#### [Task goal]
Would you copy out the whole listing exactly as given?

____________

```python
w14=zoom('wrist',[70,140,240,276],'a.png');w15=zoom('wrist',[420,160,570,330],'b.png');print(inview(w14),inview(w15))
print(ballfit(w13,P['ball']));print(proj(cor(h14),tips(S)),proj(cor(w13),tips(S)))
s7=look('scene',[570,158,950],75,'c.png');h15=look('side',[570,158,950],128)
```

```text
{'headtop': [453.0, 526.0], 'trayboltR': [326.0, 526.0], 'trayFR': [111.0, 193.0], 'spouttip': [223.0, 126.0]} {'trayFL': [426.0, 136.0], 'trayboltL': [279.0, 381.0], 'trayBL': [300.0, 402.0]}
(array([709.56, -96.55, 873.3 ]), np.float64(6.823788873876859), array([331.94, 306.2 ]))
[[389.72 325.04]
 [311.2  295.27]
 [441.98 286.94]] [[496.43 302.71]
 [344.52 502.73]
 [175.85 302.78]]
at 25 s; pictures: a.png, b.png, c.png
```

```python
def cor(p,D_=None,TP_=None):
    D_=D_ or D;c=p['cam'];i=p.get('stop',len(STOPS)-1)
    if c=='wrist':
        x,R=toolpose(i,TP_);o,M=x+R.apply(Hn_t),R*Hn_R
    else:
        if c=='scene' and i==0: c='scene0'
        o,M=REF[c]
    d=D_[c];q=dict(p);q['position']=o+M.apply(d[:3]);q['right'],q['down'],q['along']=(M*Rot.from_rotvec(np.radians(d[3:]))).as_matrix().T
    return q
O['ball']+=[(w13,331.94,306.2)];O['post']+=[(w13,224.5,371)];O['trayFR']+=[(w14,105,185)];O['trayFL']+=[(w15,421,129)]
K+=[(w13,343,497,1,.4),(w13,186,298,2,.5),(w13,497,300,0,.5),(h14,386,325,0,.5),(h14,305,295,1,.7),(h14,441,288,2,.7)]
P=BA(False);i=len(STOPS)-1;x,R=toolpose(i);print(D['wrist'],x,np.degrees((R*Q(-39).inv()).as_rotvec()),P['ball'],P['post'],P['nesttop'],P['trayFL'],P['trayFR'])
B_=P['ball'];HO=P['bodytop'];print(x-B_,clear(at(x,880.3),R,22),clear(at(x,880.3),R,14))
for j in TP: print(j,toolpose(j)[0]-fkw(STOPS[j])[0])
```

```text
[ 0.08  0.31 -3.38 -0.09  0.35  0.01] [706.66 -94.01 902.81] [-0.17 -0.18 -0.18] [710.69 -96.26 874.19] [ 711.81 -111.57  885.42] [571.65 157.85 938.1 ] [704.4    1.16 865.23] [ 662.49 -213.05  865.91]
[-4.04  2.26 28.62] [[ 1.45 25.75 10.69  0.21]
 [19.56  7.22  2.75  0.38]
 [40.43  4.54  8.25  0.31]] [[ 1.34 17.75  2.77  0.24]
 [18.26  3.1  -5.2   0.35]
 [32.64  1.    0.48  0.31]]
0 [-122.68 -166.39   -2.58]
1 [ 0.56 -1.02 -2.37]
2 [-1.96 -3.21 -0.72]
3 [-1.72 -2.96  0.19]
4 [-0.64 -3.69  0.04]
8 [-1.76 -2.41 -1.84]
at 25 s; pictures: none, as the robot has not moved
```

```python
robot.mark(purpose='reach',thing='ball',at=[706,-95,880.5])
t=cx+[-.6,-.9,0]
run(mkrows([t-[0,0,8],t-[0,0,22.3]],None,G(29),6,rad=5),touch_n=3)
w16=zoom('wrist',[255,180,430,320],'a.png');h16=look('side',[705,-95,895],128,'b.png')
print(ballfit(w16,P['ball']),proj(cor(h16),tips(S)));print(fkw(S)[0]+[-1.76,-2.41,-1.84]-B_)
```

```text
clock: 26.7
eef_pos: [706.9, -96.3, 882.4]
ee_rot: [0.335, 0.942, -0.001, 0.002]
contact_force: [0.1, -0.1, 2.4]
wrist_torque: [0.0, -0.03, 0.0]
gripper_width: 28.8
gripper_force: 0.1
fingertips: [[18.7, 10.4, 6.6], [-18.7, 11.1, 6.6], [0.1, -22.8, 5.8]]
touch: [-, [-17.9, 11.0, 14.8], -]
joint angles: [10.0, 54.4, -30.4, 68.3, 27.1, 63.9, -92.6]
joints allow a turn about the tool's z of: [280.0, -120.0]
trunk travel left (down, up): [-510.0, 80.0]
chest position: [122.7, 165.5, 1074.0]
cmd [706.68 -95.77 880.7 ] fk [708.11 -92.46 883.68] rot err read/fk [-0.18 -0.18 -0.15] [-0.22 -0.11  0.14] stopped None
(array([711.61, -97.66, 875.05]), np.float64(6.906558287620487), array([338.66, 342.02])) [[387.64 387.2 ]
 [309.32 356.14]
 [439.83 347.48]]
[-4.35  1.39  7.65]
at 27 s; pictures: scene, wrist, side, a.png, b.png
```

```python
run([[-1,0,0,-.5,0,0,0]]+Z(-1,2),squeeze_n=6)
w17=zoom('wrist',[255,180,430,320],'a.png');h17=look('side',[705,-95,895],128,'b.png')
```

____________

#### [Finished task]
```python
w14=zoom('wrist',[70,140,240,276],'a.png');w15=zoom('wrist',[420,160,570,330],'b.png');print(inview(w14),inview(w15))
print(ballfit(w13,P['ball']));print(proj(cor(h14),tips(S)),proj(cor(w13),tips(S)))
s7=look('scene',[570,158,950],75,'c.png');h15=look('side',[570,158,950],128)
```

```text
{'headtop': [453.0, 526.0], 'trayboltR': [326.0, 526.0], 'trayFR': [111.0, 193.0], 'spouttip': [223.0, 126.0]} {'trayFL': [426.0, 136.0], 'trayboltL': [279.0, 381.0], 'trayBL': [300.0, 402.0]}
(array([709.56, -96.55, 873.3 ]), np.float64(6.823788873876859), array([331.94, 306.2 ]))
[[389.72 325.04]
 [311.2  295.27]
 [441.98 286.94]] [[496.43 302.71]
 [344.52 502.73]
 [175.85 302.78]]
at 25 s; pictures: a.png, b.png, c.png
```

```python
def cor(p,D_=None,TP_=None):
    D_=D_ or D;c=p['cam'];i=p.get('stop',len(STOPS)-1)
    if c=='wrist':
        x,R=toolpose(i,TP_);o,M=x+R.apply(Hn_t),R*Hn_R
    else:
        if c=='scene' and i==0: c='scene0'
        o,M=REF[c]
    d=D_[c];q=dict(p);q['position']=o+M.apply(d[:3]);q['right'],q['down'],q['along']=(M*Rot.from_rotvec(np.radians(d[3:]))).as_matrix().T
    return q
O['ball']+=[(w13,331.94,306.2)];O['post']+=[(w13,224.5,371)];O['trayFR']+=[(w14,105,185)];O['trayFL']+=[(w15,421,129)]
K+=[(w13,343,497,1,.4),(w13,186,298,2,.5),(w13,497,300,0,.5),(h14,386,325,0,.5),(h14,305,295,1,.7),(h14,441,288,2,.7)]
P=BA(False);i=len(STOPS)-1;x,R=toolpose(i);print(D['wrist'],x,np.degrees((R*Q(-39).inv()).as_rotvec()),P['ball'],P['post'],P['nesttop'],P['trayFL'],P['trayFR'])
B_=P['ball'];HO=P['bodytop'];print(x-B_,clear(at(x,880.3),R,22),clear(at(x,880.3),R,14))
for j in TP: print(j,toolpose(j)[0]-fkw(STOPS[j])[0])
```

```text
[ 0.08  0.31 -3.38 -0.09  0.35  0.01] [706.66 -94.01 902.81] [-0.17 -0.18 -0.18] [710.69 -96.26 874.19] [ 711.81 -111.57  885.42] [571.65 157.85 938.1 ] [704.4    1.16 865.23] [ 662.49 -213.05  865.91]
[-4.04  2.26 28.62] [[ 1.45 25.75 10.69  0.21]
 [19.56  7.22  2.75  0.38]
 [40.43  4.54  8.25  0.31]] [[ 1.34 17.75  2.77  0.24]
 [18.26  3.1  -5.2   0.35]
 [32.64  1.    0.48  0.31]]
0 [-122.68 -166.39   -2.58]
1 [ 0.56 -1.02 -2.37]
2 [-1.96 -3.21 -0.72]
3 [-1.72 -2.96  0.19]
4 [-0.64 -3.69  0.04]
8 [-1.76 -2.41 -1.84]
at 25 s; pictures: none, as the robot has not moved
```

```python
robot.mark(purpose='reach',thing='ball',at=[706,-95,880.5])
t=cx+[-.6,-.9,0]
run(mkrows([t-[0,0,8],t-[0,0,22.3]],None,G(29),6,rad=5),touch_n=3)
w16=zoom('wrist',[255,180,430,320],'a.png');h16=look('side',[705,-95,895],128,'b.png')
print(ballfit(w16,P['ball']),proj(cor(h16),tips(S)));print(fkw(S)[0]+[-1.76,-2.41,-1.84]-B_)
```

```text
clock: 26.7
eef_pos: [706.9, -96.3, 882.4]
ee_rot: [0.335, 0.942, -0.001, 0.002]
contact_force: [0.1, -0.1, 2.4]
wrist_torque: [0.0, -0.03, 0.0]
gripper_width: 28.8
gripper_force: 0.1
fingertips: [[18.7, 10.4, 6.6], [-18.7, 11.1, 6.6], [0.1, -22.8, 5.8]]
touch: [-, [-17.9, 11.0, 14.8], -]
joint angles: [10.0, 54.4, -30.4, 68.3, 27.1, 63.9, -92.6]
joints allow a turn about the tool's z of: [280.0, -120.0]
trunk travel left (down, up): [-510.0, 80.0]
chest position: [122.7, 165.5, 1074.0]
cmd [706.68 -95.77 880.7 ] fk [708.11 -92.46 883.68] rot err read/fk [-0.18 -0.18 -0.15] [-0.22 -0.11  0.14] stopped None
(array([711.61, -97.66, 875.05]), np.float64(6.906558287620487), array([338.66, 342.02])) [[387.64 387.2 ]
 [309.32 356.14]
 [439.83 347.48]]
[-4.35  1.39  7.65]
at 27 s; pictures: scene, wrist, side, a.png, b.png
```

```python
run([[-1,0,0,-.5,0,0,0]]+Z(-1,2),squeeze_n=6)
w17=zoom('wrist',[255,180,430,320],'a.png');h17=look('side',[705,-95,895],128,'b.png')
```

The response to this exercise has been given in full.